Posted on May 10, 2012 in church stuff, dreams, equality, ex good christian women, leadership | 21 comments

well-behaved women won’t change the church

* most all of you have already read this post. it was part of ed cyzewski’s women in ministry series and got a lot of love.  there are some really great comments over there.  i had so much fun writing it and had no idea it would strike such a chord.  it’s so encouraging!  i am just posting it here now for my blog archives.  here’s to all kinds of mis-behaving…

* * * * *

Years ago, if you looked up the definition of “Christian Good Girl”, I swear my picture would be right next to it. I was so good at being good! I knew how to keep the peace. I knew how to give people what they want. I know how to put my needs last. I knew how to say all the right things at the right time to sound really spiritual. I knew how to be nice.

Although I was not raised in a Christian home, when I turned my life over to Christ and joined his team, I found that all of the people-pleasing, peace-making, good-girl skills I had learned as a child of an alcoholic raised in chaos worked perfectly in the spiritual realm as well.

I earned all kinds of praise in the churches I was in for my good-girl-ness. Kathy’s so nice. Kathy’s such a team player. Kathy’s so easy to get along with.

None of these things were hard for me to do. They were like reflexes, a natural and immediate instinct to assess the situation, and then adjust to keep the peace and maintain whatever status quo needed to be maintained.

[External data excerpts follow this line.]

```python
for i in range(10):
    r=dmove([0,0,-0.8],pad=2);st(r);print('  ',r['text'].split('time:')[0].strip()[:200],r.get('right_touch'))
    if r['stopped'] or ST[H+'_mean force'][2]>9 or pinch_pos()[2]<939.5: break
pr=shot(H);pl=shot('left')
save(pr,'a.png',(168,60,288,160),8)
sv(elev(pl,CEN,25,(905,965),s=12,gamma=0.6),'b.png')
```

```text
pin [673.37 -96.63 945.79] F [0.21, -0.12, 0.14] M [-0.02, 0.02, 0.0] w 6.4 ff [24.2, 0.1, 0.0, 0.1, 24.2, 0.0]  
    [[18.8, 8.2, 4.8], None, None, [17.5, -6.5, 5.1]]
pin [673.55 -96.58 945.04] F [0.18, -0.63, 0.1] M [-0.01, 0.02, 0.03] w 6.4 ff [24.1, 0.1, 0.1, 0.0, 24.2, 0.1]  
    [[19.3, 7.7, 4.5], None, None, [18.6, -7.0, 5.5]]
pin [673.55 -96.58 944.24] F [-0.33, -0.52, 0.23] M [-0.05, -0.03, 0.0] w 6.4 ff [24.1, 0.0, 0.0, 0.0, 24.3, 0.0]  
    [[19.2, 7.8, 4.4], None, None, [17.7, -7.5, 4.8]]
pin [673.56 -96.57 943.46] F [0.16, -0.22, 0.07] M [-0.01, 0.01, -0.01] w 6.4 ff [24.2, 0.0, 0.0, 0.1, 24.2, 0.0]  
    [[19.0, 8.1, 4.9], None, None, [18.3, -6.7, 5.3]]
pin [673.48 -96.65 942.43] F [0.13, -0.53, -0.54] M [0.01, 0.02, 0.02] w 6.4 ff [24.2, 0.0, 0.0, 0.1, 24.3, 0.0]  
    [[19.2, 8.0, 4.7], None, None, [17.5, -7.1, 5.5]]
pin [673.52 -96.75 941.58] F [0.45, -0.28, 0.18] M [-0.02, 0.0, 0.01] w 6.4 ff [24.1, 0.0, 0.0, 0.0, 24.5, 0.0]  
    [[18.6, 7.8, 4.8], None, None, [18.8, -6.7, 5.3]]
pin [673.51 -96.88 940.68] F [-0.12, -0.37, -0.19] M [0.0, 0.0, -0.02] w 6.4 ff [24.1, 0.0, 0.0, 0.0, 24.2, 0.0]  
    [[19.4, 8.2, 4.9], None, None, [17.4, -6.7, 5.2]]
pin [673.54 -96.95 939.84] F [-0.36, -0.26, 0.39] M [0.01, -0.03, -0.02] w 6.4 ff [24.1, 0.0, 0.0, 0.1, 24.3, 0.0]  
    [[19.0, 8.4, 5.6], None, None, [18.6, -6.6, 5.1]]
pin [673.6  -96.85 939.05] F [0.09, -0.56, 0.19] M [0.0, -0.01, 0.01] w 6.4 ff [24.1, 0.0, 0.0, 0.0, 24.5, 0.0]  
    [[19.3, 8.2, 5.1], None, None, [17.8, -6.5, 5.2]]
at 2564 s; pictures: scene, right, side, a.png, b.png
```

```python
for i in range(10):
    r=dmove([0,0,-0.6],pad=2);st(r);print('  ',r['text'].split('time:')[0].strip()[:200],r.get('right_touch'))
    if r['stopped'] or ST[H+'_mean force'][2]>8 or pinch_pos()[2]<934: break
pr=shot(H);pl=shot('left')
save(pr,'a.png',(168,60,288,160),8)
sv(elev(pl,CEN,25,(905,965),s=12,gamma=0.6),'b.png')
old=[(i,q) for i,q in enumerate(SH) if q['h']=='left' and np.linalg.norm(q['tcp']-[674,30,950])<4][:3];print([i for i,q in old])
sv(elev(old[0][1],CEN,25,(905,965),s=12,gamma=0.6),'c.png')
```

Over the years, though, as I started to do some personal healing work and begin to look at the unhealthy patterns in my life, something profound began to shift. I started to tell the truth about my own story. I started to not worry so much about what people thought. I started to advocate for others who couldn’t use their voices yet. I started to disagree. I started to use my voice and stir the pot about change in the church.

I started to worry more about pleasing God than pleasing man.

And guess what happened? Leaders didn’t like it. They liked me a lot better when I was following the rules, playing the good-girl game. A weird and subversive shift occurred when I started showing up more honestly, more passionately as a leader. The best words I can use to describe it are: “painful silence.”

In my situation, the painful silence lead to me losing a pastoral ministry job that I loved. The reality was that I was just not “good” enough, submissive enough, to be part of that system anymore. Honestly, if I could have switched back to the Good-Girl fast enough, I might have been able to save my job. Temporarily.

But I was too far gone. My soul and passion had started to come alive and I couldn’t turn back.

As difficult as that season was for me personally, professionally, and spiritually, I am so grateful for it because I learned the most important lesson of my life as a leader:

Well-behaved women won’t change the church.

We just won’t.

Well-behaved women will keep the wheels spinning on systems that keep working, keep growing, keep moving. We will do good and honorable work that matters and helps people and makes a difference in their communities.

But we won’t change the church.

Some people think the church doesn’t need changing; they’re fine with the way things are because it works for them. But I think there a lot more of us out here than even we ourselves know–passionate women who believe the body of Christ needs much more than a face-lift to become all it’s meant to be.

Yeah, well-behaved women will not change the church.

Instead, change in the church will come from not-so-well-behaved women who are willing to risk their pride, reputations, and “being liked” to stand for what God is stirring up in their hearts.

Change in the church will come when women who are called to lead, lead, even when others don’t think they can or should.

Change in the church will come when women refuse to squelch their gifts and begin to unleash them without asking for permission first.

Change in the church will come when women passionately follow Jesus, not systems-made-in-his-name-that-do-not-reflect-his-image.

Change in the church will come when women bravely use their voices, power, and any influence they have to inspire others to be brave, too.

I admit, it’s still sometimes hard for me to not be the good-girl. I miss the safety. I miss the praise. I miss the security, even if it was false. Some days I wish I could make nice like I used to because it was so much easier then.

But the Kingdom of God was never about easy. It was never about comfort. It was never about maintaining the status-quo. It was never about playing nice.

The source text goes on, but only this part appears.